Laurie Lee, CEO, Care International UK
As in many parts of Africa, Zambia’s healthcare system is hugely stretched and relies on a vast network of unpaid community health workers. These volunteers provide valuable health education and advice but there is only so much they can do if medicines or even basic health-improving products such as soap and toothpaste, are not readily available nearby.
The Live Well social enterprise, set up in 2015 in partnership between CARE, GSK and Barclays, aims to close this gap between demand and supply. It has trained 480 existing and new community health workers in Zambia to become Live Well Community Health Entrepreneurs (CHEs), able to provide health advice and sell basic medicines, hygiene and nutrition products at affordable prices, door-to-door in rural communities, reaching 660,000 people since 2015. CHEs use their earnings to restock through Live Well’s local distribution network and many are now generating over $70 per month in supplementary income. This is a welcome boost, as Live Well’s entrepreneurs are often from farming households, living on unreliable earnings. As Alex Burrough, Live Well Managing Director explains:
“Live Well brings together fantastic partners who are able to work collectively in bringing vital health products to people who are otherwise unable to access them. Through training volunteers, we are allowing them to create a livelihood for themselves, so Live Well brings not only health benefits but a wider social impact as well.”

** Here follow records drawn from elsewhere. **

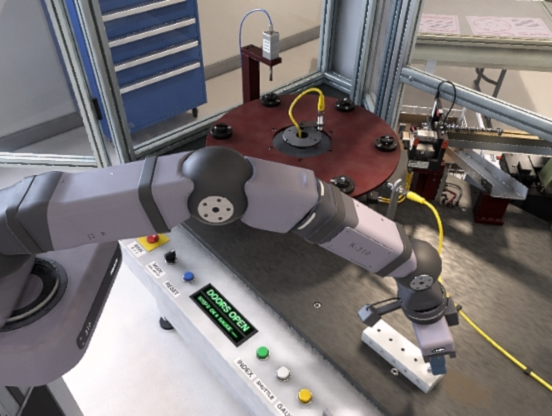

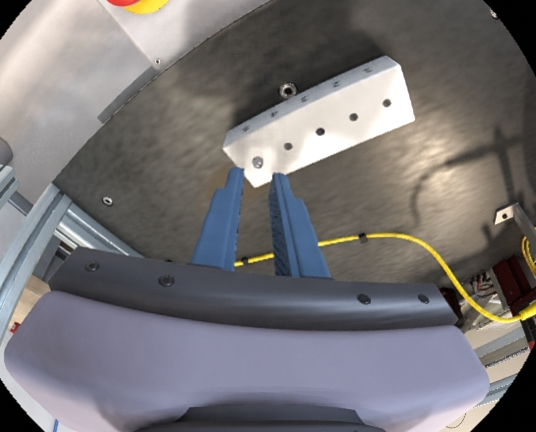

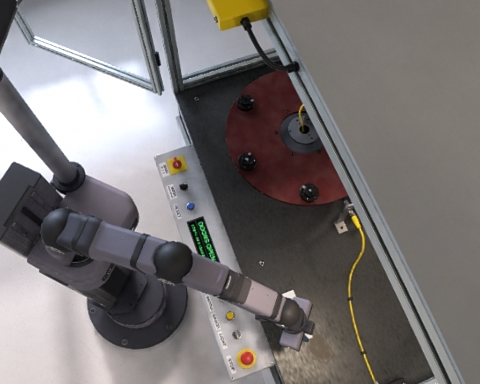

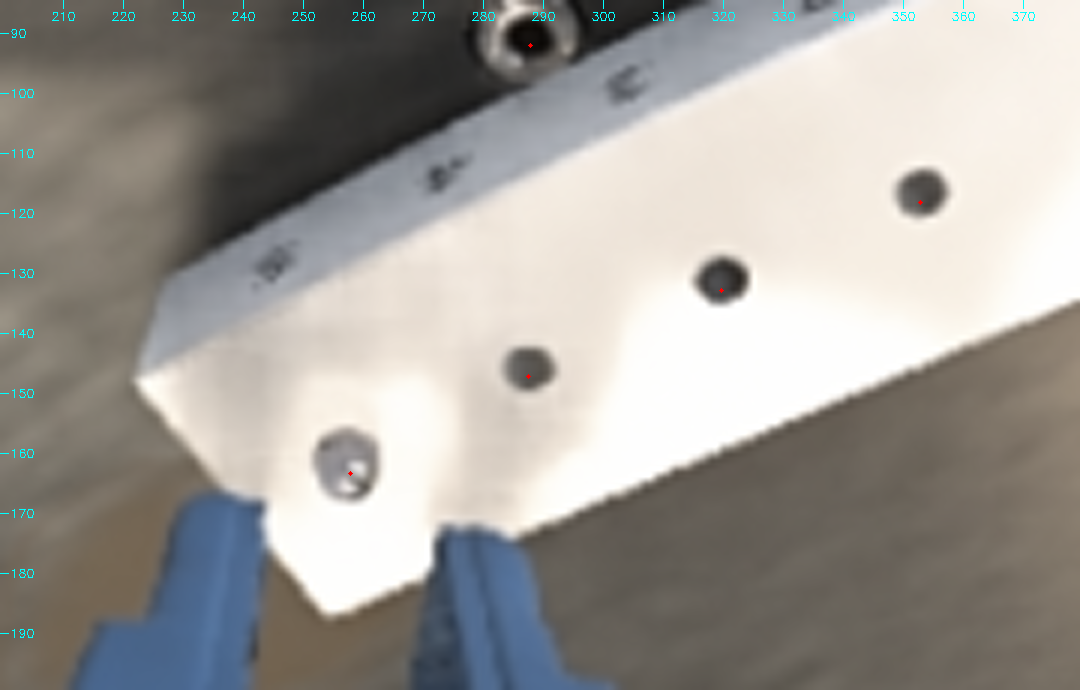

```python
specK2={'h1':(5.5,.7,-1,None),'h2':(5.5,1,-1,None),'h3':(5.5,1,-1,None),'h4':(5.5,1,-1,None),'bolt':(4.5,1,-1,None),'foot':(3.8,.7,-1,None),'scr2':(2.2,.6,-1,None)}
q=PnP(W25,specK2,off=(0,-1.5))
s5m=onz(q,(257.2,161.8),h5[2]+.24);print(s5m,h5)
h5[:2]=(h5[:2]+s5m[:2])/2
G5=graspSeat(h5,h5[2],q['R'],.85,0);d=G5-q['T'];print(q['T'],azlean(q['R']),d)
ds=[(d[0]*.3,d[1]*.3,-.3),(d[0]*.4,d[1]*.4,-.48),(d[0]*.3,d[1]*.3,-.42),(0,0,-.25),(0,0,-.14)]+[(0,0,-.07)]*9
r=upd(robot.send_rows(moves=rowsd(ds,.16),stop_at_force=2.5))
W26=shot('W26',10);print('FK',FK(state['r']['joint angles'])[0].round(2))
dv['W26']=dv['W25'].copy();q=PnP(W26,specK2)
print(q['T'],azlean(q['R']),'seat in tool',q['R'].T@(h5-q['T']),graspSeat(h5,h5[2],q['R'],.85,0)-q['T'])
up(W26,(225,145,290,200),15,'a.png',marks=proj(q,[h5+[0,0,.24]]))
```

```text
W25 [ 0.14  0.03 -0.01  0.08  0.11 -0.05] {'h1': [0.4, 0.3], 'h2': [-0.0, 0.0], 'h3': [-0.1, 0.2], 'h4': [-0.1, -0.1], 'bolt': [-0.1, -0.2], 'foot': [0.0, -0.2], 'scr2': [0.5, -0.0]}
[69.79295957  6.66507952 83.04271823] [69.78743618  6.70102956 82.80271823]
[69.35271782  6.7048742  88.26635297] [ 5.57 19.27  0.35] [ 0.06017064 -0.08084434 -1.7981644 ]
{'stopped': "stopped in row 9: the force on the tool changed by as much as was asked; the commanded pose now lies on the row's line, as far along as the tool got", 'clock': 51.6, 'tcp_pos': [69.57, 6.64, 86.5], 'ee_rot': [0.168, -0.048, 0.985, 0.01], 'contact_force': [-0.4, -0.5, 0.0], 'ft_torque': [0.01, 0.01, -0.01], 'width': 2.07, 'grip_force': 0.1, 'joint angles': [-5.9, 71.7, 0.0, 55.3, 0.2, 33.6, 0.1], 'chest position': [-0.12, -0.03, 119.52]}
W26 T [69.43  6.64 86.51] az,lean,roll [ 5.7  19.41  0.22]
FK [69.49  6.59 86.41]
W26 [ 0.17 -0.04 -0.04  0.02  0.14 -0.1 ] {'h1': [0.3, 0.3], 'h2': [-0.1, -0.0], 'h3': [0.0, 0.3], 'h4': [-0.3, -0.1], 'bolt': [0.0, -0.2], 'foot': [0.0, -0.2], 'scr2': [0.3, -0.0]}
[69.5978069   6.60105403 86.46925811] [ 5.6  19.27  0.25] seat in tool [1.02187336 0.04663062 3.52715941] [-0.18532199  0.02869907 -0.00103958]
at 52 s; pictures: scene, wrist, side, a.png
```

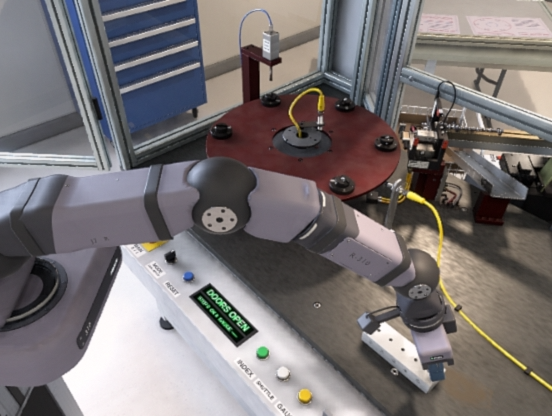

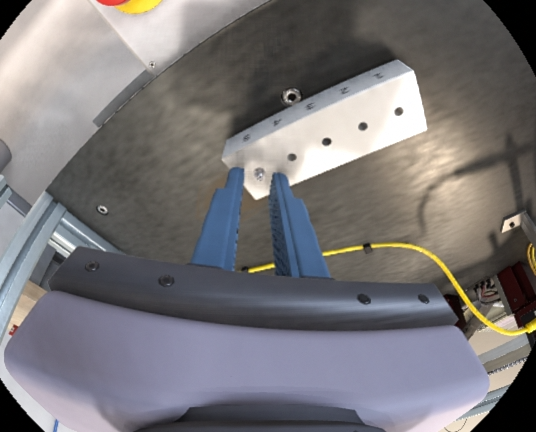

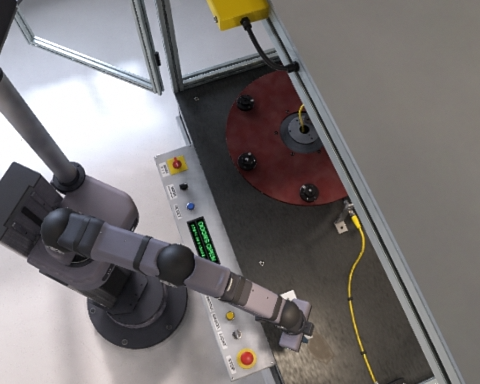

I first had the opportunity to see Live Well in action in 2016; you can watch my short film and read my blog from that visit here. One of the things that struck me was how people have to make incredibly hard choices about health when they don’t have easy access to products and services.
I met a couple, Natalia and Mike, who explained that before Live Well started coming to their village, they would have to travel 25km by taxi to buy medicine in the nearest town. A one-way journey would cost them more than a whole day’s income, so they would only do it in an emergency. They told me that Live Well’s prices are as good as in town and they can just ring their Live Well entrepreneur and he will deliver the medicine they need. Imagine the difference this makes to their lives.
Corporate-NGO partnerships are vital for improving healthcare access
The Live Well concept is simple but turning it into a reality in rural Zambia involved solving many challenges, including local warehousing and distribution as well as training and start-up capital for CHEs. Solving these challenges required partnership; no one company or NGO alone could have turned the Live Well idea into a success.
Sustainable Development Goal 17 sets out how multi-sector partnerships are essential to accelerate transformation in developing countries. Live Well, awarded the 2018 Bond International Development Award for Corporate Partnerships, brings together the right corporate-NGO partners in a powerful way.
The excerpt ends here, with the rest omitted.